KabupatenKupang_IndoNusra.com– Semangat Nasionalisme menyambut Hari Ulang Tahun Republik Indonesia ke-80 sangat kuat di Wilayah perbatasan ditandai Pengibaran Sang Saka Merah Putih berukuran 17X08 Meter, dan penancapan 2025 Bendera Merah Putih, serta perarakan sepanjang jalan yang berbatasan langsung antara Oepoli. dengan Republik Demokrat Timor Lesta (RDTL) hari Jumat, (01/08) pagi.
Kegiatan yang berlangsung dari pukul 07.00 hingga 12.15 Wita ini melibatkan berbagai Element Masyarakat dan unsur Forkopimcam setempat.

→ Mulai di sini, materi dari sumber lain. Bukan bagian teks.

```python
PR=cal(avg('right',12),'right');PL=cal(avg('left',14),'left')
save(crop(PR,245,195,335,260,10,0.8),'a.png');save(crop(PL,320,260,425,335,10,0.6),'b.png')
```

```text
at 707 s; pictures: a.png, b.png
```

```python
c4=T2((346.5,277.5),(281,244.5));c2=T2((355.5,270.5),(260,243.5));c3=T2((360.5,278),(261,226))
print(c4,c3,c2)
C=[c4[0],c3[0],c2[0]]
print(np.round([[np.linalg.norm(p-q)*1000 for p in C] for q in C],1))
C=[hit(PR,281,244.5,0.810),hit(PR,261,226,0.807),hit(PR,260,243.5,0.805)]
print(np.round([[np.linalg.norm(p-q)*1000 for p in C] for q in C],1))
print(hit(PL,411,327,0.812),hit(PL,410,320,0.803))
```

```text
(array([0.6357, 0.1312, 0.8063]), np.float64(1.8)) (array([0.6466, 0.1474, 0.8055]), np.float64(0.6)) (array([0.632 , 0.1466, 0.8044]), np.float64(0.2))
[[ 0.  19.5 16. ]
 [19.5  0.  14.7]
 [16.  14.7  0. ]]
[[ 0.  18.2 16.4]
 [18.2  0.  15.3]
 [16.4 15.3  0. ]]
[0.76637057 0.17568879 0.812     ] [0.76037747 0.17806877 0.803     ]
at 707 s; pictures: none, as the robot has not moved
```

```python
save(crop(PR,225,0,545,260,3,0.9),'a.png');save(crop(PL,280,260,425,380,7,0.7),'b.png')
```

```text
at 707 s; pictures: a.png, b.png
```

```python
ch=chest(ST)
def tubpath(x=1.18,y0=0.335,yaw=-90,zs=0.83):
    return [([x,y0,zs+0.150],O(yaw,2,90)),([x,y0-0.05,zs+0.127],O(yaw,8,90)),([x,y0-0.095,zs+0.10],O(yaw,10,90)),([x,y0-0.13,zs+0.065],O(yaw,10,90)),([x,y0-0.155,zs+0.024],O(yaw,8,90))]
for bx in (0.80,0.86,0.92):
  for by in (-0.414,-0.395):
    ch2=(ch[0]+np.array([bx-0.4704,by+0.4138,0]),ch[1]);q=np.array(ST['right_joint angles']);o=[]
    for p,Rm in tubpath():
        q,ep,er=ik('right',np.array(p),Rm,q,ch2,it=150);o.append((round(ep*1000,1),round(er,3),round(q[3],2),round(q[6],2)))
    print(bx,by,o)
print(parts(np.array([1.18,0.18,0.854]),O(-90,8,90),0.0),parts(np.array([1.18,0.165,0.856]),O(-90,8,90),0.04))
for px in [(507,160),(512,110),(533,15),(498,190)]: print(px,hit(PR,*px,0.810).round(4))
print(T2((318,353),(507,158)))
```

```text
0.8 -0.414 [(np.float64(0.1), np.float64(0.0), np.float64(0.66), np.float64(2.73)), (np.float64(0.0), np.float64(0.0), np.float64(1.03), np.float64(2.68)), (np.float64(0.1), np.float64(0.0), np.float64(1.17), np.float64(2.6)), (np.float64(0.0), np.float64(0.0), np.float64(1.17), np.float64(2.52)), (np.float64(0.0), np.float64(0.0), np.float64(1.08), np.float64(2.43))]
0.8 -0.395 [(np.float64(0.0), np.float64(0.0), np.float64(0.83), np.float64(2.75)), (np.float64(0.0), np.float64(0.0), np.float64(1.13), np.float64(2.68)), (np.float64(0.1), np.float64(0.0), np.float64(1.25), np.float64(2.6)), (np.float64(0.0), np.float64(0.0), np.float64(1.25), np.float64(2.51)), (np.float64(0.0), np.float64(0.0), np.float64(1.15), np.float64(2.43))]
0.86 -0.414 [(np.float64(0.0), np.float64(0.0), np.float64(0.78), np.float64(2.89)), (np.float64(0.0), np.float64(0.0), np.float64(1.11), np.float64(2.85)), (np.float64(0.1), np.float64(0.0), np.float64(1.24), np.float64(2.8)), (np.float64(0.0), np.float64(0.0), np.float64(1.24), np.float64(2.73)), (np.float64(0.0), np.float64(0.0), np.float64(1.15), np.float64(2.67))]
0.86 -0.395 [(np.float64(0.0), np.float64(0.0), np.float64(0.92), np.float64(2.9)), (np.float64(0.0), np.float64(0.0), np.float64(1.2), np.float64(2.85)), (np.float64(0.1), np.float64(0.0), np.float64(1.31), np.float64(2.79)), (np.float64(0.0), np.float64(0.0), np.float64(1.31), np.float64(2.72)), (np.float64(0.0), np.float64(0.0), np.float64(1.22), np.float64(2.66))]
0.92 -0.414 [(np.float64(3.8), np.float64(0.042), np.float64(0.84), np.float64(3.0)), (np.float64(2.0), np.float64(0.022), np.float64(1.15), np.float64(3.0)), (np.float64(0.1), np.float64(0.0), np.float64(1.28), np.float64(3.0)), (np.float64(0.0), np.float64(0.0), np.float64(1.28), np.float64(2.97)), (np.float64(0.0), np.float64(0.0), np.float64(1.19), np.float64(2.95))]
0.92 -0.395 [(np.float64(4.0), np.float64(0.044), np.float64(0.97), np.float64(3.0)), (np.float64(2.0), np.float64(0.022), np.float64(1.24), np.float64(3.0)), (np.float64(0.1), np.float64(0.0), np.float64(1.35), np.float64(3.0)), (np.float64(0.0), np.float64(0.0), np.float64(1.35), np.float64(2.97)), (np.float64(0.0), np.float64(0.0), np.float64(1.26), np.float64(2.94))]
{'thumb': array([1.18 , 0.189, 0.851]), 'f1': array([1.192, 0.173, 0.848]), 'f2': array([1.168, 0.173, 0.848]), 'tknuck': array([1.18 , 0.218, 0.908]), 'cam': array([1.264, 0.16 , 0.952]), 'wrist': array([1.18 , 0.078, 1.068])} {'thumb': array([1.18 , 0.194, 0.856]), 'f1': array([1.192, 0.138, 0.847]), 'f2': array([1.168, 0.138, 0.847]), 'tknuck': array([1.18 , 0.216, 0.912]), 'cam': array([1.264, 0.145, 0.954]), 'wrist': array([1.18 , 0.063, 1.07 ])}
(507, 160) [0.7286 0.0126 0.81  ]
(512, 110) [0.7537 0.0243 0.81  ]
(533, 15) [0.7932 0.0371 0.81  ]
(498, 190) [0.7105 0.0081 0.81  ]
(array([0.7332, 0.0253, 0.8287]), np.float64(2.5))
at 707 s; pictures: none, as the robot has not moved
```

Sebanyak 2025 bendera Merah Putih ukuran 90×60 cm dan satu bendera raksasa berukuran 17×08 meter ditancapkan dan dikibarkan secara serempak di lima Desa yaitu Netemnanu, Netemnanu Utara, Netemnanu Selatan, Kifu, dan Nunuana.
Puncak kegiatan berlangsung meriah dengan pengarakan bendera Merah Putih sejauh 1 kilometer dari perempatan Pos Oepoli Tengah menuju Pasar Oepoli, Kecamatan Amfoang Timur, Kabupaten Kupang, NTT.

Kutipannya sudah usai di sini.